The news is mixed when it comes to impact investors and how they approach measuring and managing their investments.
Impact investors pretty much uniformly set clear objectives for measuring the impact of their investments and consider impact due diligence. And most regularly monitor each investment’s impact performance.
On the other hand, many don’t tie their staff’s compensation to impact performance or use a consistent method for following up with the companies they invest in when impact results are under par.

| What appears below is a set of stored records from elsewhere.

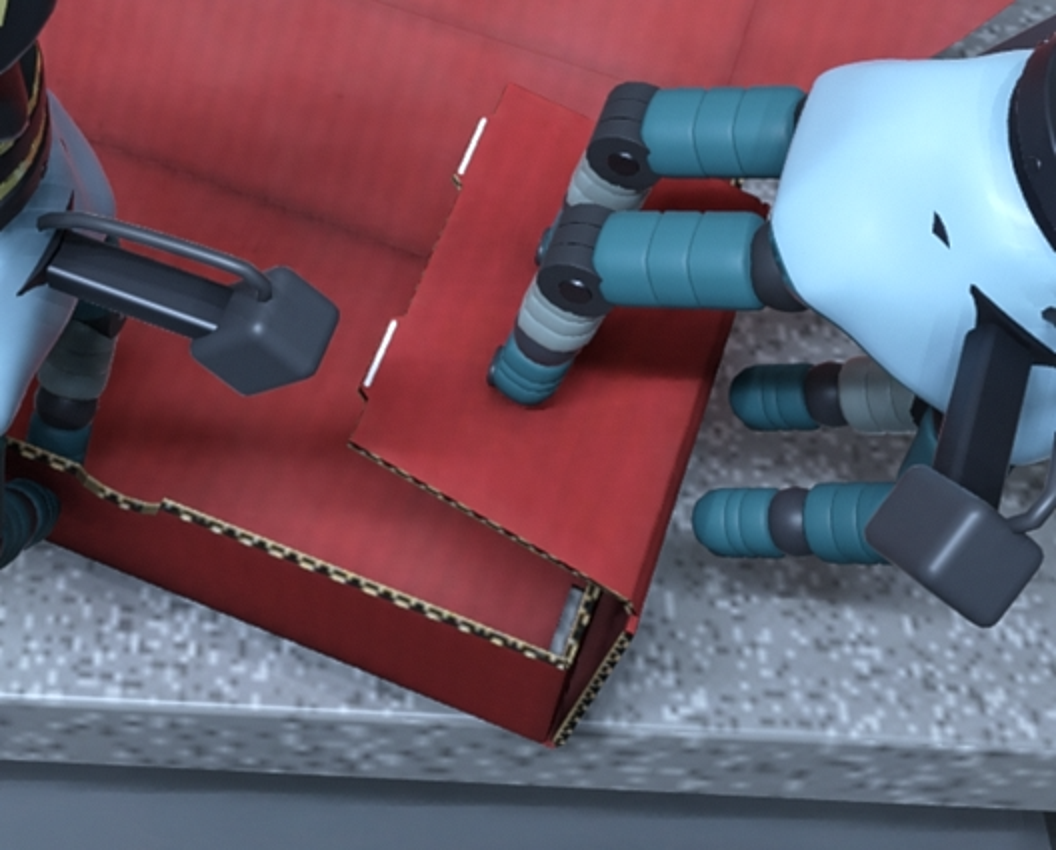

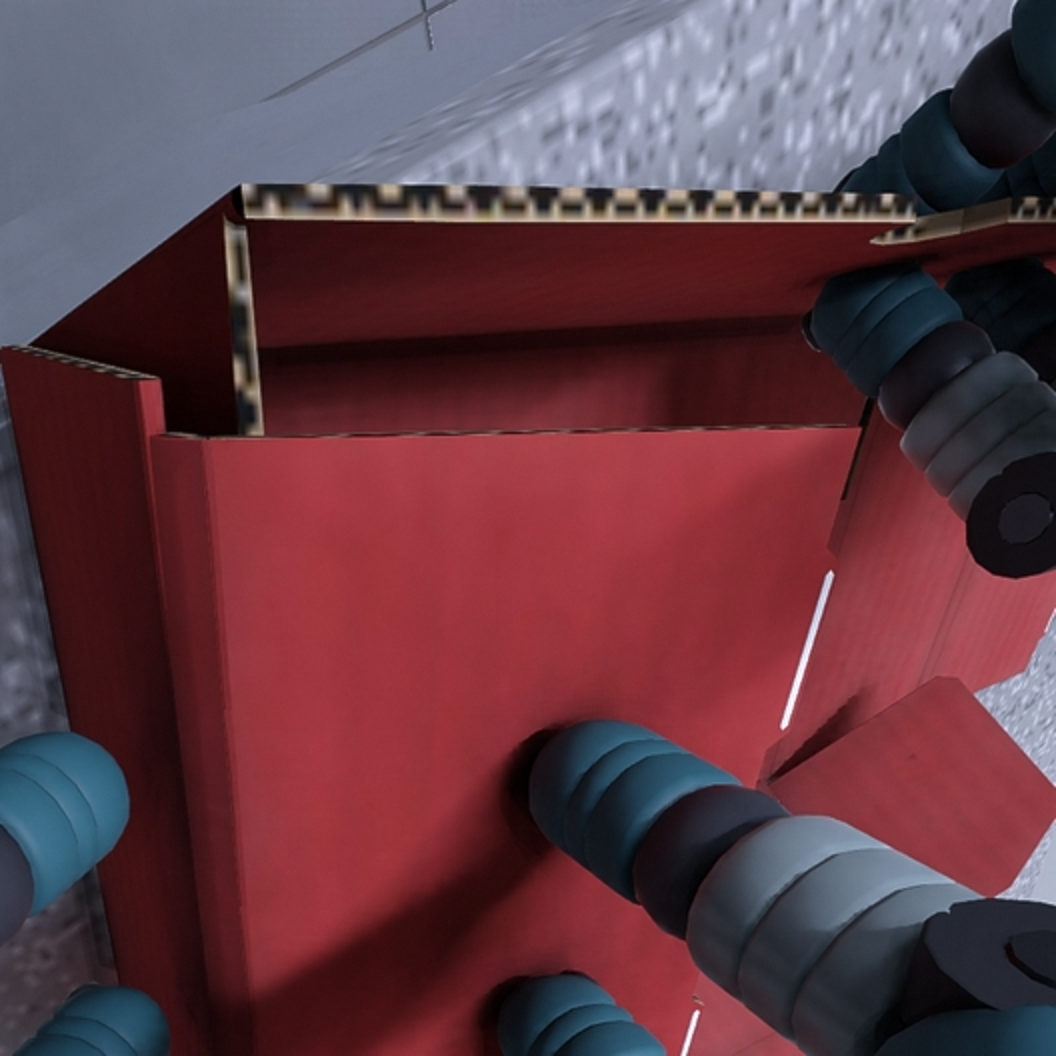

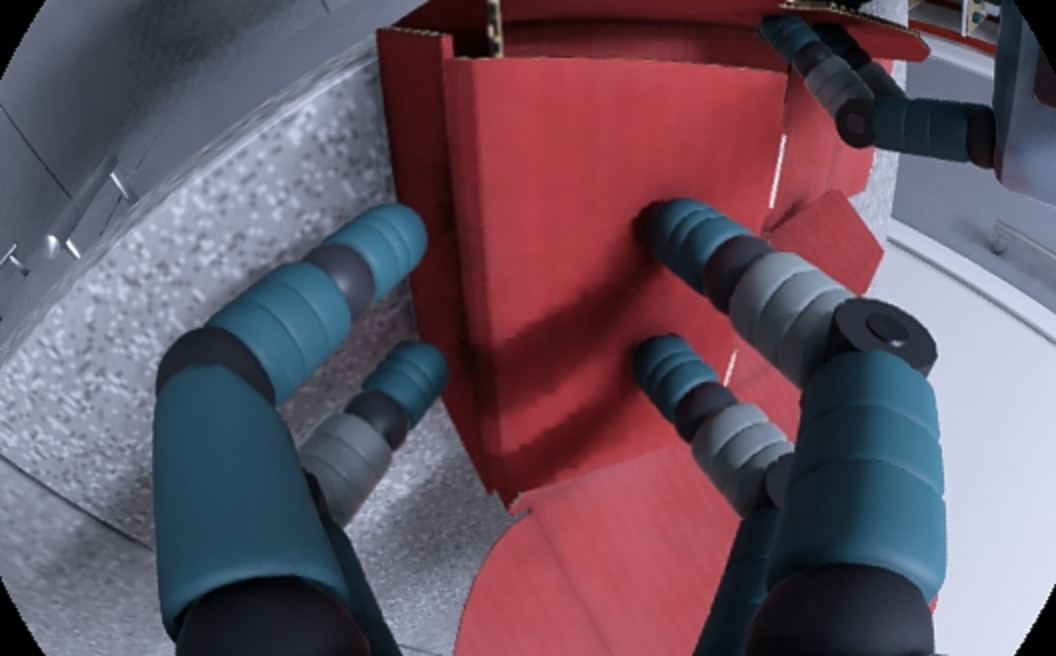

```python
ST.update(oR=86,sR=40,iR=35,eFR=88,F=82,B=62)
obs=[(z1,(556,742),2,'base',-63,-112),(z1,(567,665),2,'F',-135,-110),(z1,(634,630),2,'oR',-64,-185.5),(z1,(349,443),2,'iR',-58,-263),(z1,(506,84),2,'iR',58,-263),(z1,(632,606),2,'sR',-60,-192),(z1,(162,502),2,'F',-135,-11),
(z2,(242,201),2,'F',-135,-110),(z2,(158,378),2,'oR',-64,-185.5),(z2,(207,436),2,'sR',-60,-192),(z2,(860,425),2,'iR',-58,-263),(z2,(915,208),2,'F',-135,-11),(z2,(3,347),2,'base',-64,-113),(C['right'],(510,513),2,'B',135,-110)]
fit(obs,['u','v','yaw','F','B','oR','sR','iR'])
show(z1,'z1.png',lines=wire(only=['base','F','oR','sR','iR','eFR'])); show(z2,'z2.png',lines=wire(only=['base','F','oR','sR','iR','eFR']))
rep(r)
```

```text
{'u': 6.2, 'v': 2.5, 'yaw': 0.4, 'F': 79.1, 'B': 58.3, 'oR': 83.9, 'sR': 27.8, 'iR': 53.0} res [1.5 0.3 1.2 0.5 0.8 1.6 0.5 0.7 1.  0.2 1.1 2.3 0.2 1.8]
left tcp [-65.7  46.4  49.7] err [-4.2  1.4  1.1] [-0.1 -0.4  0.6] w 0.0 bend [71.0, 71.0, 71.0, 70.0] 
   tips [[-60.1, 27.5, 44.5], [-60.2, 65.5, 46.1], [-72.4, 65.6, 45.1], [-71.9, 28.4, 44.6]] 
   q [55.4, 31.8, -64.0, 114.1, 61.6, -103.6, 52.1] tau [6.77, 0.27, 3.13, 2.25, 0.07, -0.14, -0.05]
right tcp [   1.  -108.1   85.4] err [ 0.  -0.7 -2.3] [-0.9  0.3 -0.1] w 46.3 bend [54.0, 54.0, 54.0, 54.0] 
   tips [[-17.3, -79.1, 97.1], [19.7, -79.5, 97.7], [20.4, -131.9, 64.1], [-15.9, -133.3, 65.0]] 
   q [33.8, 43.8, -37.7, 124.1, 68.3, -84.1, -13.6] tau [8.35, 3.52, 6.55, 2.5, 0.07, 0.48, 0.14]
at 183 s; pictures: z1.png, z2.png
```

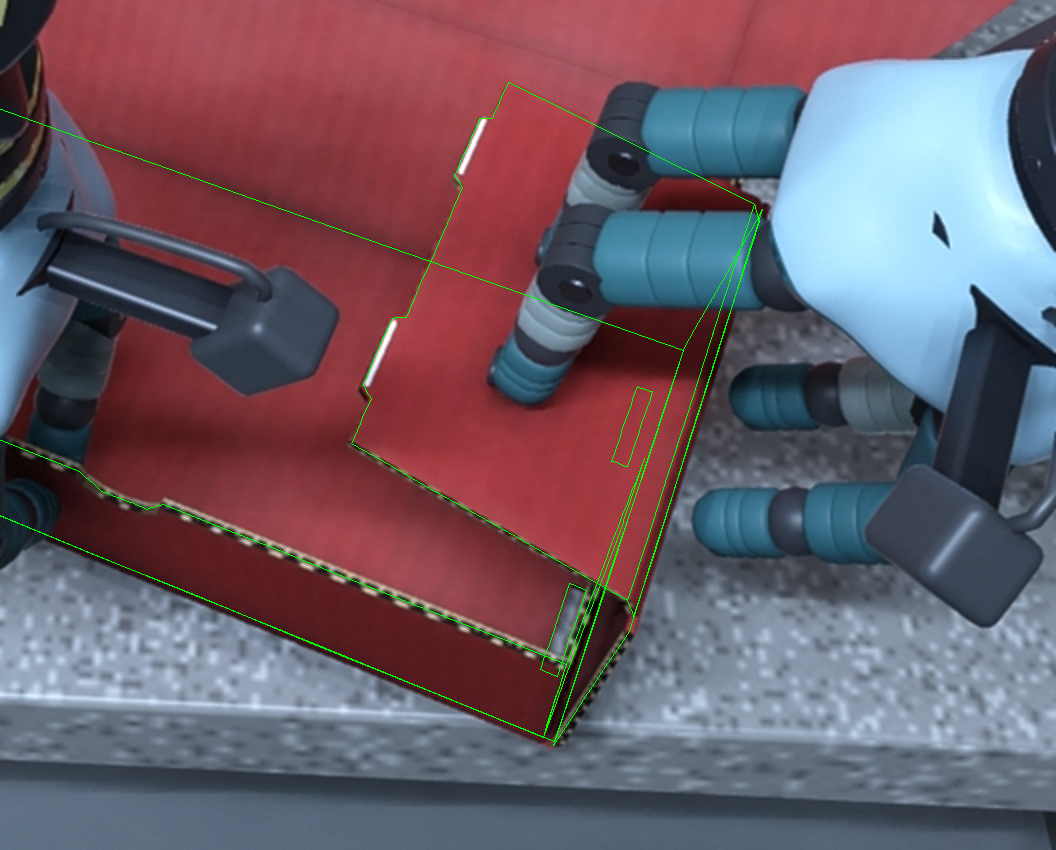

Those some of the findings of a recent report from impact verification firm BlueMark, which compiled detailed data from its first 30 verifications about the impact management practices used by impact investors. Those investors, ranging from KKR to Blue Orchid, have a total of $99 billion in impact assets under management.
BlueMark also announced the creation of a benchmark for tracking and comparing just how impact investors are managing their investments. That’s important, of course, for rooting out impact washing, as well as establishing which investors are ahead of the pack when it comes to their management practices. The benchmark is based on how closely investors are aligned with the Operating Principles for Impact Management, an influential standard for impact management practices.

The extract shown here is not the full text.